Stadtmonitoring und Evaluation

Ein Grundbestand an kommunalstatistischen Daten macht auch erste Schritte im Bereich des Monitoring und der Evaluation kommunaler Projekte möglich. Nutzen Sie diese Chance und setzen Sie sich mit uns in Verbindung, damit wir Sie bei der Aufstellung der Kleinräumigen Gliederung Ihres Gemeindegebietes unterstützen können!

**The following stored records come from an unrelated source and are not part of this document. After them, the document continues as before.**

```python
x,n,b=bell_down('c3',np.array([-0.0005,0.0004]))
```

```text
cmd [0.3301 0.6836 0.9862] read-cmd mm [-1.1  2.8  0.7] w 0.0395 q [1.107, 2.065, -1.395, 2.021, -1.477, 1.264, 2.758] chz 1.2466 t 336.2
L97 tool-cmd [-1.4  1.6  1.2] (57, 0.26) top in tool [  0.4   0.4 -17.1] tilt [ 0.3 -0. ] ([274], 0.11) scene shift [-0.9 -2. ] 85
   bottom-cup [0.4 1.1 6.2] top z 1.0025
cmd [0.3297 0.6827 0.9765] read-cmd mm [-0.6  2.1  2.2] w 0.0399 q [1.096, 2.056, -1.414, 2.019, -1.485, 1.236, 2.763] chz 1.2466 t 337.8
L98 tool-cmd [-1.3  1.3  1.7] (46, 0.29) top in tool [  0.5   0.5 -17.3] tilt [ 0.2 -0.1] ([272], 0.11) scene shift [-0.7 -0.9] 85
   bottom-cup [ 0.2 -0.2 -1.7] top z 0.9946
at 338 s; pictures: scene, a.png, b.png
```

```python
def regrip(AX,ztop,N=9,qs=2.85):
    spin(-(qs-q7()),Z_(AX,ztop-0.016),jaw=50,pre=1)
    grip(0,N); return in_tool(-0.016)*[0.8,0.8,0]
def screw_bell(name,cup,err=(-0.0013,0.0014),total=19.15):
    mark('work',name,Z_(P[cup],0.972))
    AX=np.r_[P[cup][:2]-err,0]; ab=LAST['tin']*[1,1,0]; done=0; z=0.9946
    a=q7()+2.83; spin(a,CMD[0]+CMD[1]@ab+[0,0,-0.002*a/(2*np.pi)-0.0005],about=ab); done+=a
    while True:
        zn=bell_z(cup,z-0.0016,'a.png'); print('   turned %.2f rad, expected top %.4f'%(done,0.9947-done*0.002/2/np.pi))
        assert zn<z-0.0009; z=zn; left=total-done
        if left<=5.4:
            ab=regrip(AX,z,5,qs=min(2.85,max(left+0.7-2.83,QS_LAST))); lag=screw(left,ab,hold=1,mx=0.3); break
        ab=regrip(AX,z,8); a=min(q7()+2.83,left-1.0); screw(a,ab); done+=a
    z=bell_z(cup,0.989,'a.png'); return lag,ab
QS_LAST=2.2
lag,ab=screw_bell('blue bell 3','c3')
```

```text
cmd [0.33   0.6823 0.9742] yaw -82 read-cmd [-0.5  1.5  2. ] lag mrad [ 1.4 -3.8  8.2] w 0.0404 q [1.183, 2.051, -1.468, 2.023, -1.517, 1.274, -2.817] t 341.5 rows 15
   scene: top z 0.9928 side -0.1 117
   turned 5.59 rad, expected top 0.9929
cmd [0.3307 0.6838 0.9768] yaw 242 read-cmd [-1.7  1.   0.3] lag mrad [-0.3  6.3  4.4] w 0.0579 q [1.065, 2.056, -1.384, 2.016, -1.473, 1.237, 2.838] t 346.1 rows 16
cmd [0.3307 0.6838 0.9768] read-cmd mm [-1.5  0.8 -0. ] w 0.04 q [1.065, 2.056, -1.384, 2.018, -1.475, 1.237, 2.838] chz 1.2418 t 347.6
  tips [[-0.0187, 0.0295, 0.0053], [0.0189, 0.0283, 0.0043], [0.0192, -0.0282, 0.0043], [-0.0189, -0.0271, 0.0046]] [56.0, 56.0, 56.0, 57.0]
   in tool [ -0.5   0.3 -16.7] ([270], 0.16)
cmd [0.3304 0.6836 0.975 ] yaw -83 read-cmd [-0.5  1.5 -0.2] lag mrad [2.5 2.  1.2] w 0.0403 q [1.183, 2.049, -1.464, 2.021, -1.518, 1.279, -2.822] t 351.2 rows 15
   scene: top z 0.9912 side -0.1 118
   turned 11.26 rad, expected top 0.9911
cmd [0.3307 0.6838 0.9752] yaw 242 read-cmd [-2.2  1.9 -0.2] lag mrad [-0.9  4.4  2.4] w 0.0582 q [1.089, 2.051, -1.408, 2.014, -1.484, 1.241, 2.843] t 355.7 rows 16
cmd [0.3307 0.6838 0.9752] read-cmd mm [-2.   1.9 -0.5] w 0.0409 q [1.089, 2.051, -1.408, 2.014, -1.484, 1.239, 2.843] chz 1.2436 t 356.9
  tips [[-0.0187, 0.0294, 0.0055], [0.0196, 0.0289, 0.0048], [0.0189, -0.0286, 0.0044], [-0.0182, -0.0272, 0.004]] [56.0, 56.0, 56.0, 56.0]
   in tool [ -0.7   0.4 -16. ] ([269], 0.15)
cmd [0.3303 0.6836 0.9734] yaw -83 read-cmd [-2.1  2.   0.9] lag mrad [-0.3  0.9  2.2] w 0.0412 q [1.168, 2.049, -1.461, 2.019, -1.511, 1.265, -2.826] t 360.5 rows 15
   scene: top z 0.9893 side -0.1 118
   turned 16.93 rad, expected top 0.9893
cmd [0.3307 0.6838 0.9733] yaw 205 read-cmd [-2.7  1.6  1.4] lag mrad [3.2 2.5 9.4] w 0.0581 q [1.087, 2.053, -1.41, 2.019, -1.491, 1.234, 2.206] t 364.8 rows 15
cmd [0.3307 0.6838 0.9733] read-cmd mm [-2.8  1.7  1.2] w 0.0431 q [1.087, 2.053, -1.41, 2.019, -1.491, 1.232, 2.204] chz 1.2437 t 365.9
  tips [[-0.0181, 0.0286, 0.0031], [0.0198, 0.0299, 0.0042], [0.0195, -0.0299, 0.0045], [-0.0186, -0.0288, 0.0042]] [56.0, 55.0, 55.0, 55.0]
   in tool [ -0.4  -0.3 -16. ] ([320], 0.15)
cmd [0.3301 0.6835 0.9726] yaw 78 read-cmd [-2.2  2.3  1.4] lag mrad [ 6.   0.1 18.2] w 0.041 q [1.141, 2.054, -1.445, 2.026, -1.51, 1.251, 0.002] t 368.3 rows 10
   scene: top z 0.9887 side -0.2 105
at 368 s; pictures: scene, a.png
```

Die entsprechenden Gebietseinheiten der Kleinräumigen Gliederung werden von uns in enger Absprache mit Ihnen anhand der städtebaulichen Struktur, historischen Entwicklung und topographischen Gliederung Ihrer Gemeinde entwickelt und zu Ihrer weiteren Verwendung bereitgestellt. Wir unterstützen Sie sie auch bei der Auswertung von bereits ungenutzt bei Ihnen im Haus vorliegenden Datenmaterials gerne mit dem entsprechenden Know-how und versetzen Sie in die Lage, künftig selbstständig Analysen zu erarbeiten (siehe dazu auch »Stadtmonitoring und »GIS Beratung & Schulung).


Ausschnitt - Bezeichnungen der Statistischen Blöcke der Stadt Landsberg am Lech.

Abgeschlossene Projekte:

Bislang wurden Kleinräumige Gliederungen für folgende Kommunen erarbeitet:

  • Große Kreisstadt Landsberg am Lech (Statistische Bezirke und Blöcke)
  • Stadt Penzberg (Statistische Bezirke)
  • Stadt Geretsried (Statistische Bezirke)
  • Große Kreisstadt Schwandorf (Statistische Bezirke und Blöcke)

Dese wurden dann jeweils erfolgreich an das Bayerische Landesamt für Statistik und Datenverarbeitung zum Bezug der Auswertungsergebnisse aus dem Zensus 2011 übermittelt.